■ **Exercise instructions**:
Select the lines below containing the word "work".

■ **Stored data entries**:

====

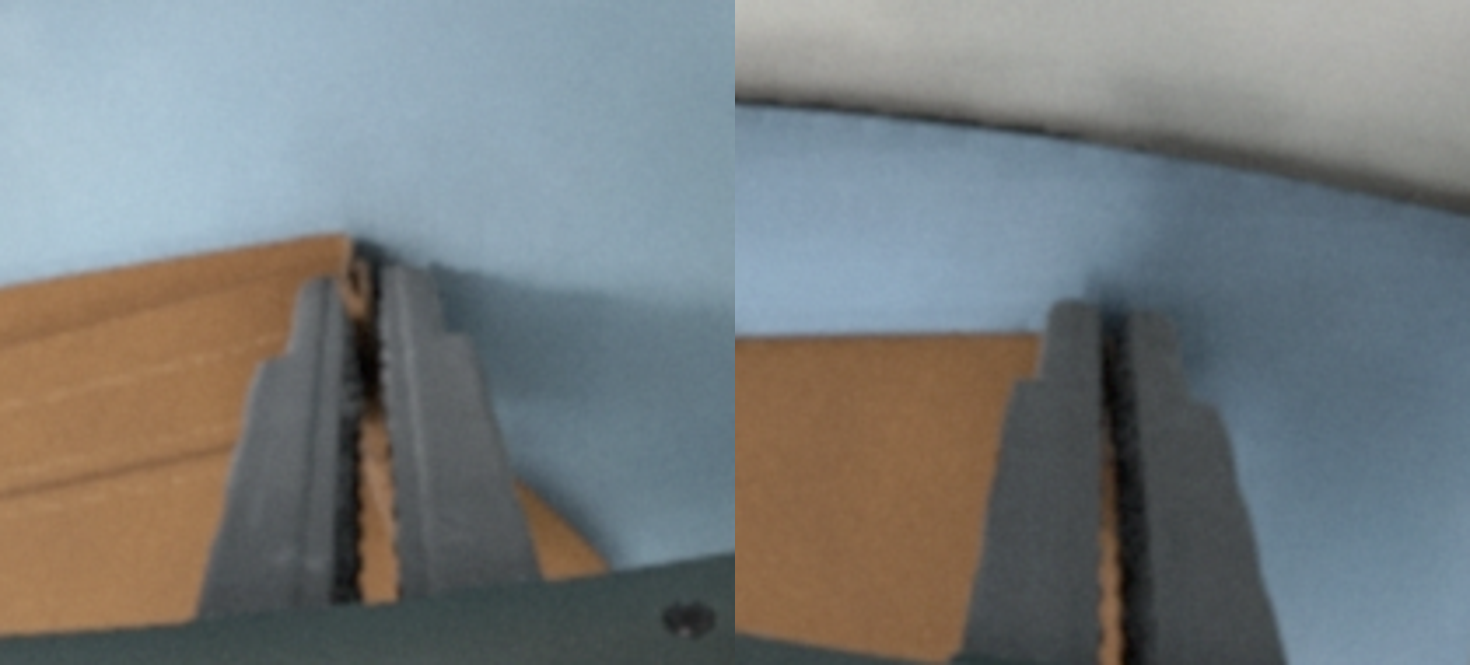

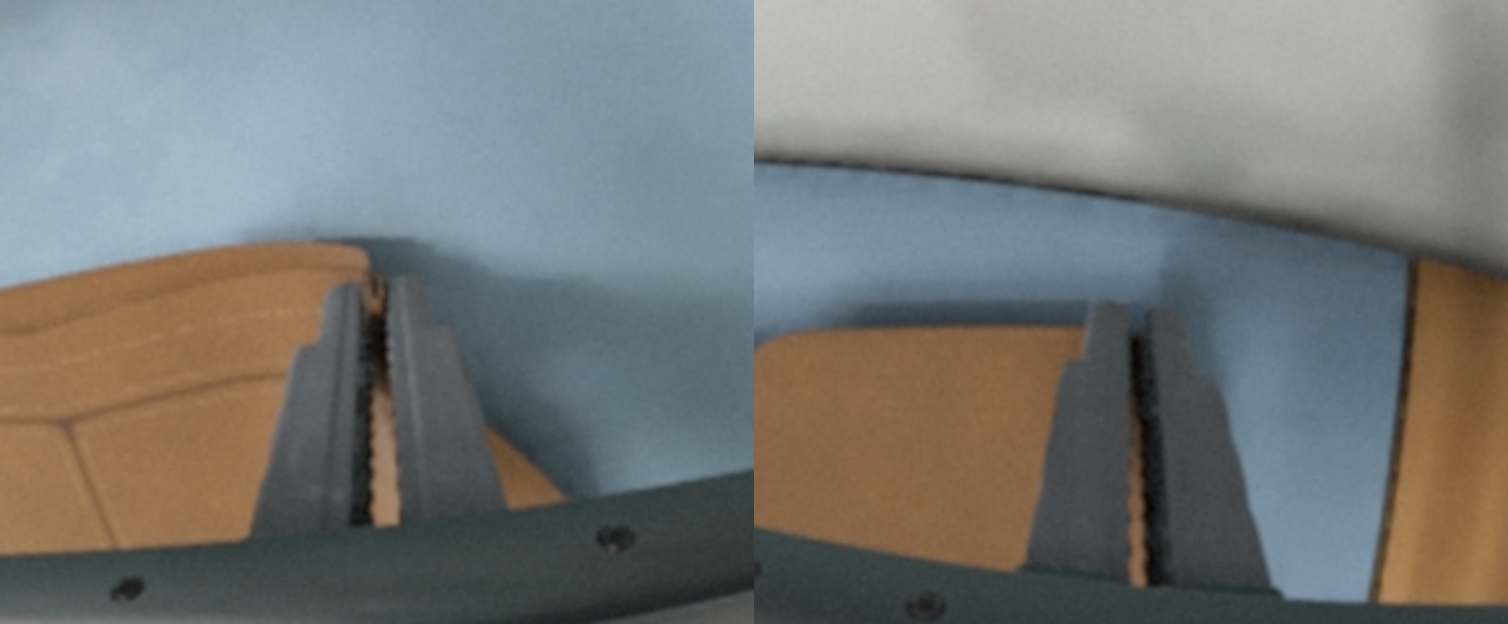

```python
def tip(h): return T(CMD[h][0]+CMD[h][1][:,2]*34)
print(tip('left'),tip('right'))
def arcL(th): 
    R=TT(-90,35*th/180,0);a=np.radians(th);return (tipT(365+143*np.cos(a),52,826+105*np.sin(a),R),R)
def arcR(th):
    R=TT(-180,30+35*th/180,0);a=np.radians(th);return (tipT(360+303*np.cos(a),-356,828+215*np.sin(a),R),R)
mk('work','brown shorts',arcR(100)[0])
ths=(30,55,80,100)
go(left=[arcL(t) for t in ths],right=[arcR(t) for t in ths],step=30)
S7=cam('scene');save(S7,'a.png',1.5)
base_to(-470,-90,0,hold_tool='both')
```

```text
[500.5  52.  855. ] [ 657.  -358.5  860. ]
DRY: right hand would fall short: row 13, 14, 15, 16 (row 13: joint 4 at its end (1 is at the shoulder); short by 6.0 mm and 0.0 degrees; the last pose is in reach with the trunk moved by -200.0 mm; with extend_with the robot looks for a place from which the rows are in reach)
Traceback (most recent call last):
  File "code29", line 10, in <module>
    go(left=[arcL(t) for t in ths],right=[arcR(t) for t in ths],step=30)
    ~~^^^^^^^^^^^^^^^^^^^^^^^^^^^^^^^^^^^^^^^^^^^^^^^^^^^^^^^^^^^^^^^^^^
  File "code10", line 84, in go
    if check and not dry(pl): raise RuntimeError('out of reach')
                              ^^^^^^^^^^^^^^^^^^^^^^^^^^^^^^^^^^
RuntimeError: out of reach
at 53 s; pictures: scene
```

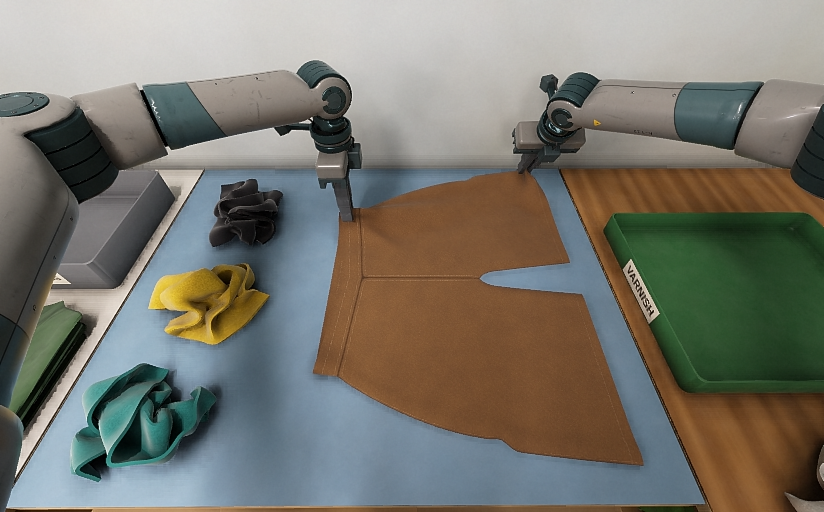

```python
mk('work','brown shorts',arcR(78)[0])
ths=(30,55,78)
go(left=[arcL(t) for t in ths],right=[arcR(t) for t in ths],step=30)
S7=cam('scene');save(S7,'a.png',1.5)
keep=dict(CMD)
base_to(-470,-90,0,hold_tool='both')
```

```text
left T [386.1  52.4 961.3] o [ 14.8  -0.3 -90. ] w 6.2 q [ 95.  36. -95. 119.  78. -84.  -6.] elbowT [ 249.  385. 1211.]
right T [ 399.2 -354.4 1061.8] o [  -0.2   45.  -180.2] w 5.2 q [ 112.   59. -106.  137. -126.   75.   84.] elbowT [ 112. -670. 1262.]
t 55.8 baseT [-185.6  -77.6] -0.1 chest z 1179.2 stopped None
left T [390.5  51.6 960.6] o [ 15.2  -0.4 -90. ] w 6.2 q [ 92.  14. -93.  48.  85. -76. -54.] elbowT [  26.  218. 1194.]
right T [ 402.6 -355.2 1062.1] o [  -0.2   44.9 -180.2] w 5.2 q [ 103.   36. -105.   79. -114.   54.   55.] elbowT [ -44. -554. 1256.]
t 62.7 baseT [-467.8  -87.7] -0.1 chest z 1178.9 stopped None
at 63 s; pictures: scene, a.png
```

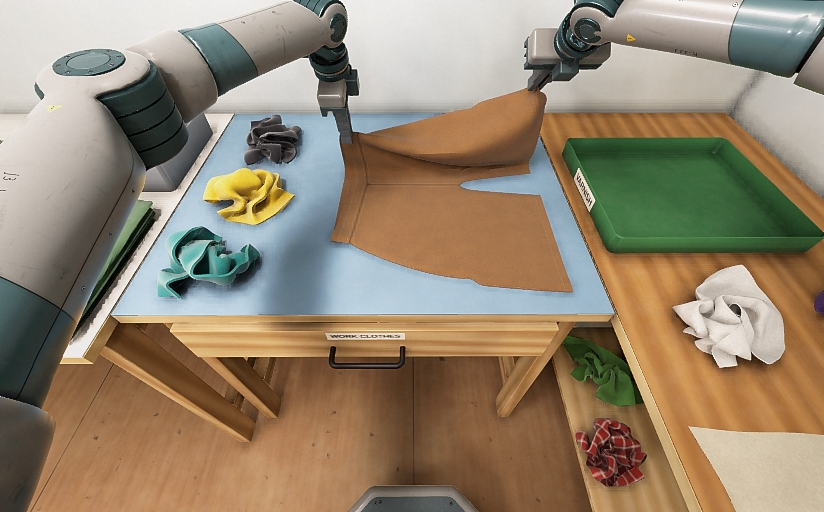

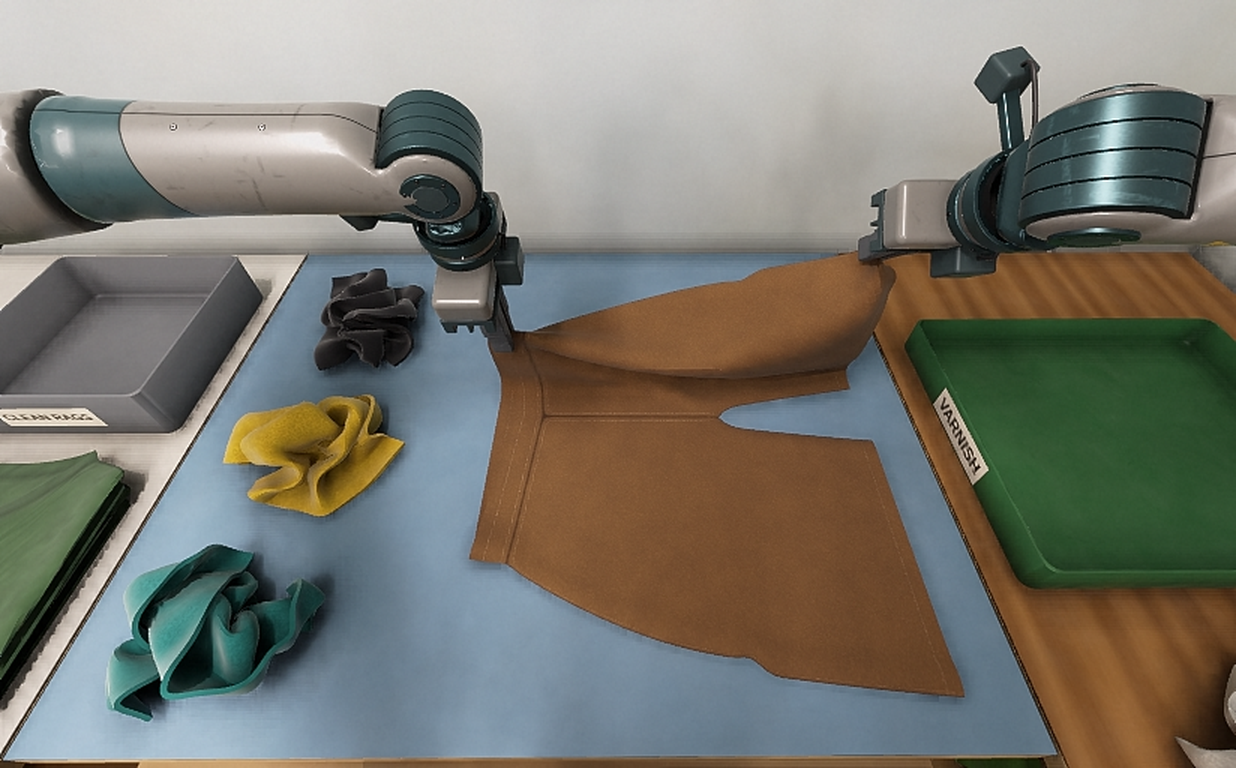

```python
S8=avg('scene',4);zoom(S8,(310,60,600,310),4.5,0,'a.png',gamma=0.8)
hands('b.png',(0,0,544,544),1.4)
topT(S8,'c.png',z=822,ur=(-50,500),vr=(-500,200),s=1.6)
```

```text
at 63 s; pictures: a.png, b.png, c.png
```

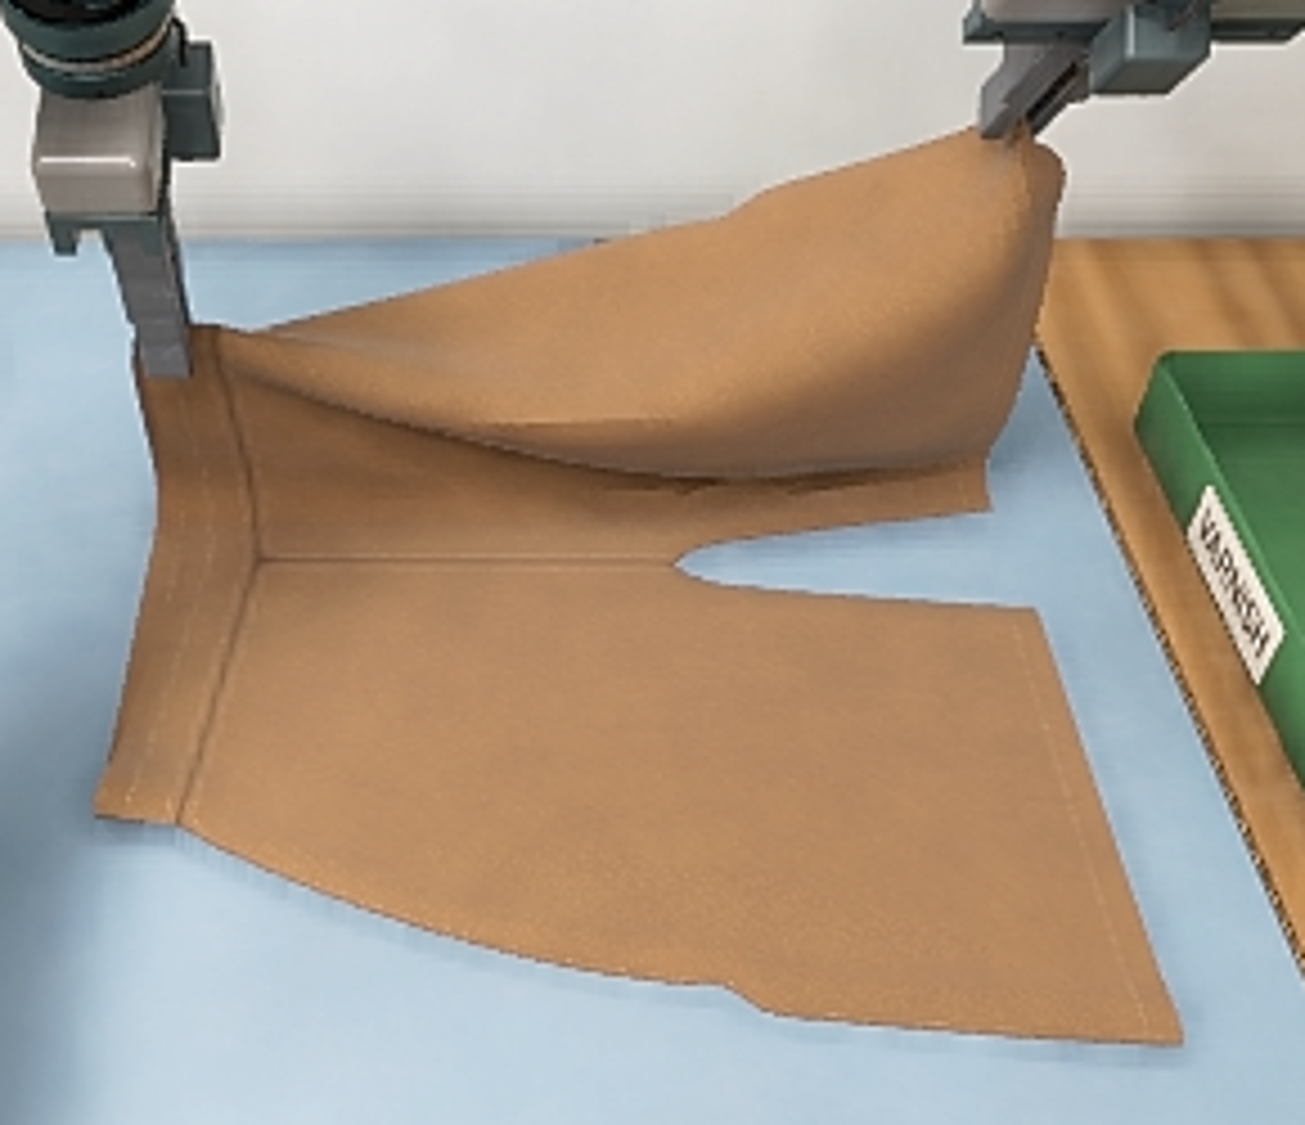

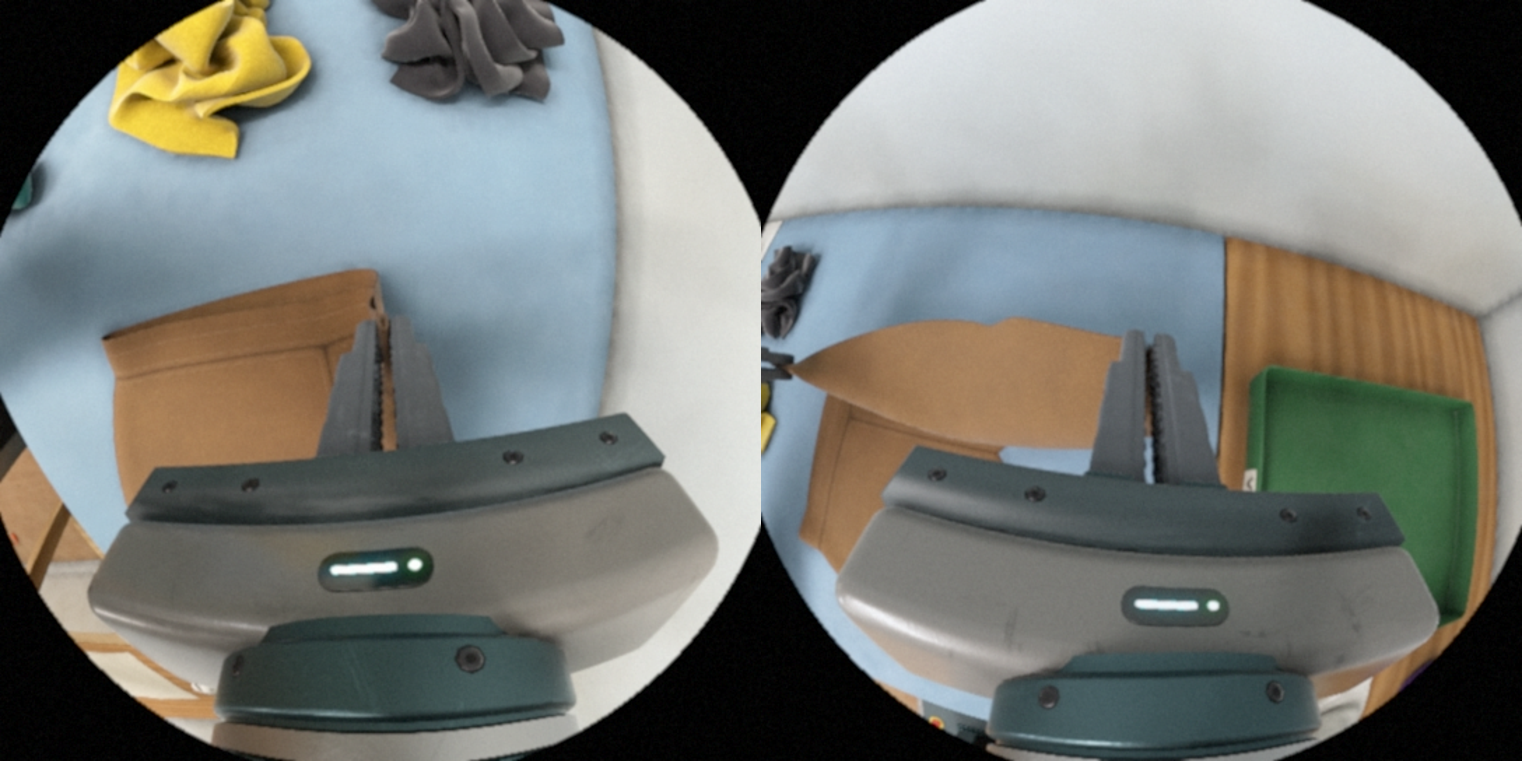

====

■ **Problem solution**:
mk('work','brown shorts',arcR(100)[0])
mk('work','brown shorts',arcR(78)[0])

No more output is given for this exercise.